Anna hausse les épaules, seule inconnue de l'équation. Myosotis, mais pas que. Myosotis, Londres. Myosotis, Florence. Myosotis, Port Elizabeth. Elle ignore ce qu'indique le nom de Myosotis, mais elle sait qu'elles peuvent trouver de quoi il s'agit véritablement. Comparé à la découverte de cet endroit, ce sera un véritable jeu d'enfants.

- Et finalement, c'est quoi le rapport avec nos vieux qui ont disparus ? Tu crois quand même pas qu'ils sont à l'origine de tout ça ?

Anna sourit, c'est incroyable comme les gens ont tendance à sous-estimer les personnes âgées. Avec leurs nombreuses années d'existence, ils sont sans doute les mieux placés pour organiser ce genre de systèmes complexes et particulièrement longs à démanteler. Ou du moins pour l'entretenir, puisqu'Anna est persuadée que ce petit manège dure depuis bien longtemps. Elle ignore précisément quelle est la valeur de tout ce qui est entreposé dans cette cache, mais il est possible qu'elle contienne des objets très précieux, très vieux, très recherchés. Reste seulement à découvrir comment ils se les ont procurés, retrouver les identités manquantes, trouver le lien avec leur disparition, terminer le puzzle. Ça peut sembler long comme ça, mais Anna est heureuse d'avoir trouvé une lueur d'espoir, un fil rouge à suivre. Tellement heureuse qu'elle en oublie que c'est aussi sa mère qu'elle traque.

- Si, bien sûr que ce sont eux. Tu crois vraiment qu'ils étaient à ce point accro aux cures thermales ? Prends des photos, faut pas qu'on reste trop longtemps. 

Odile reste immobile un temps, deux temps, trois temps avant de commencer à s'activer, à sortir son smartphone et à prendre autant de photos que possible. Non seulement des objets qui sont entreposés dans cette pièce mais surtout des étiquettes sur les cartons, de la façon dont tout est agencé, pensé pour être pratique. C'est du très beau travail, Anna doit le reconnaitre. Elle en serait presque jalouse si elle n'était pas du genre à marcher dans les clous et à traverser quand le bonhomme est vert.

- T'as bientôt fini ?

- Presque.

Anna jette un coup d'œil nerveux à la porte, elle n'a entendu personne en descendant mais elle n'écoutait pas vraiment. Elle était prise dans une sorte de transe quasi-surnaturelle, comme si elle remettait la main sur un bout d'elle-même et qu'elle ne pouvait s'empêcher de le dévorer à pleines dents.
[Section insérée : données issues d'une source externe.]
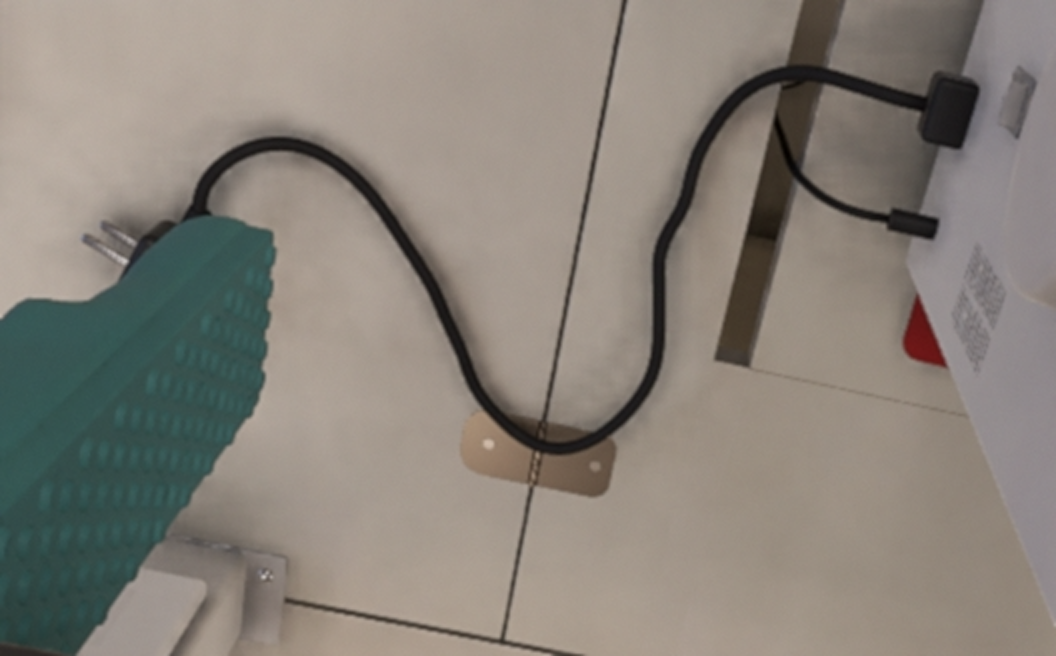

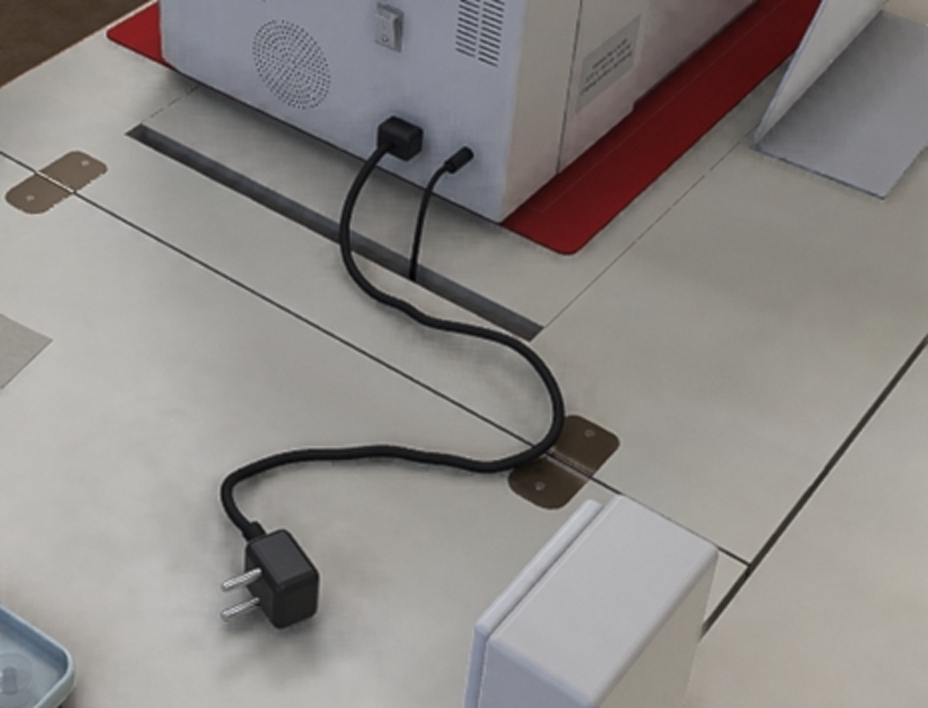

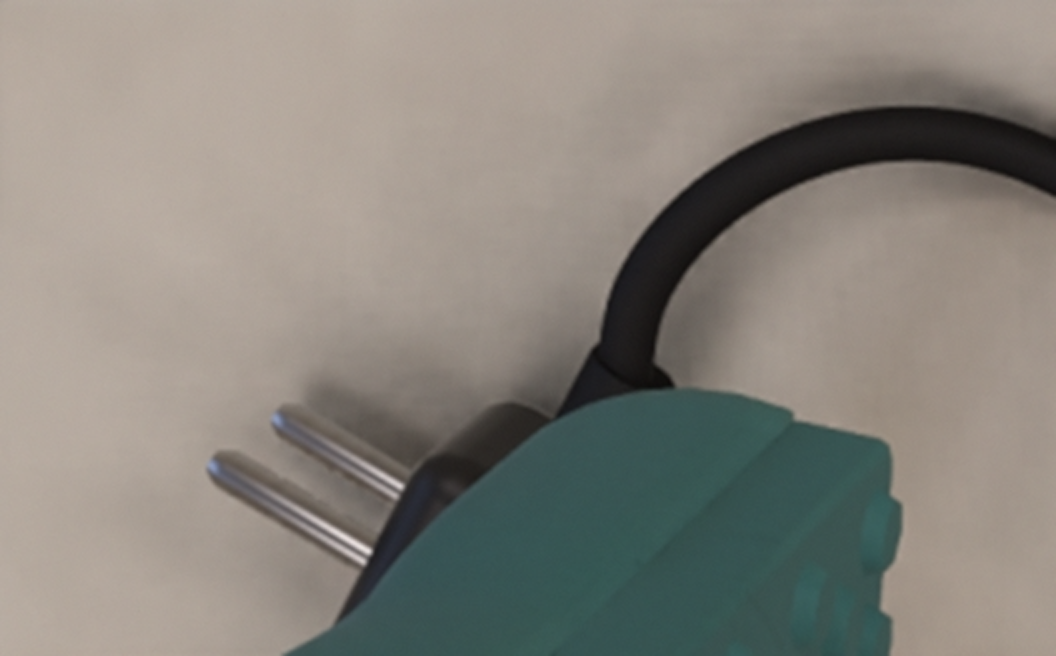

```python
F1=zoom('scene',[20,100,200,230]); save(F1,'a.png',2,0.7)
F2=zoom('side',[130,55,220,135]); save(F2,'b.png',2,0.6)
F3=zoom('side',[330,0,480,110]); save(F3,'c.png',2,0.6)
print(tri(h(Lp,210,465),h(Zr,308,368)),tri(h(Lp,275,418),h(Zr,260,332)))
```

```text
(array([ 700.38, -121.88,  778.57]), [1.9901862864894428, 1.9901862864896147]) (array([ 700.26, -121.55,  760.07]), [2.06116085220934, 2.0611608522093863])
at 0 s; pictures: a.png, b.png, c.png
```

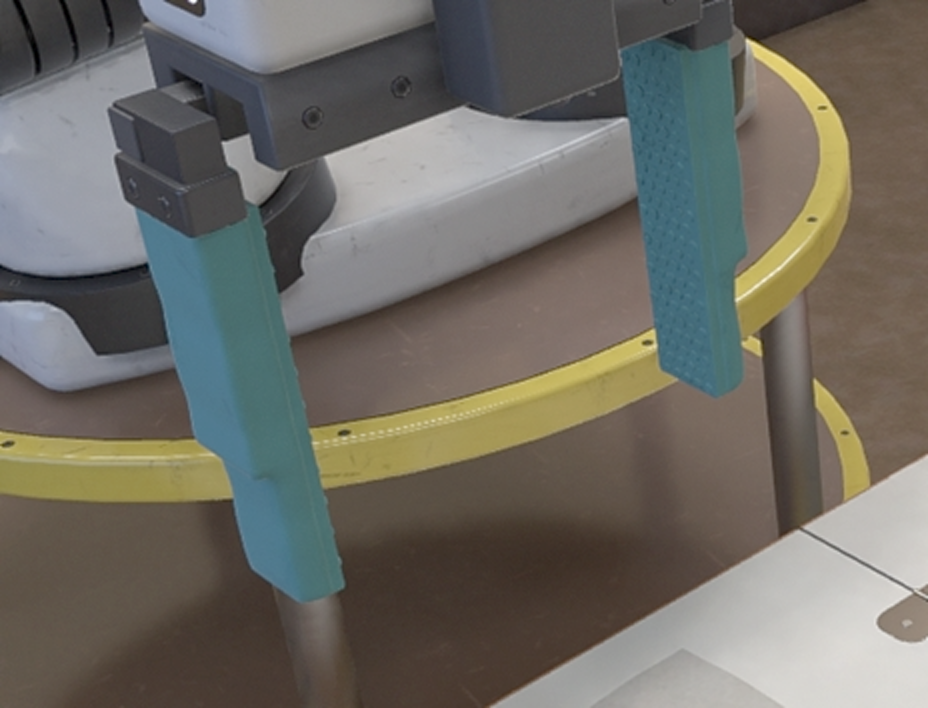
Elle n'entendait plus à ce moment là, elle n'avait qu'un but et l'a atteint. Au moment où elle s'apprête à vérifier que personne ne viendra les interrompre, elle entend la pierre se froisser à nouveau. Le bruit terrible que cela produit embrase toutes ses terminaisons nerveuses, ralentit son cœur drastiquement. Elle voit la peur sur le visage d'Odile, la vraie peur. Pas celle qui est jouée, surjouée pour épater ou pour théâtraliser les tracas du quotidien. La vraie peur, celle qui rend laid et qui effraie. Elle blanchit, ses yeux s'écarquillent et Anna comprend. Elle comprend parfaitement pourquoi et mentirait si elle niait qu'elle aussi est trop effrayée pour hurler.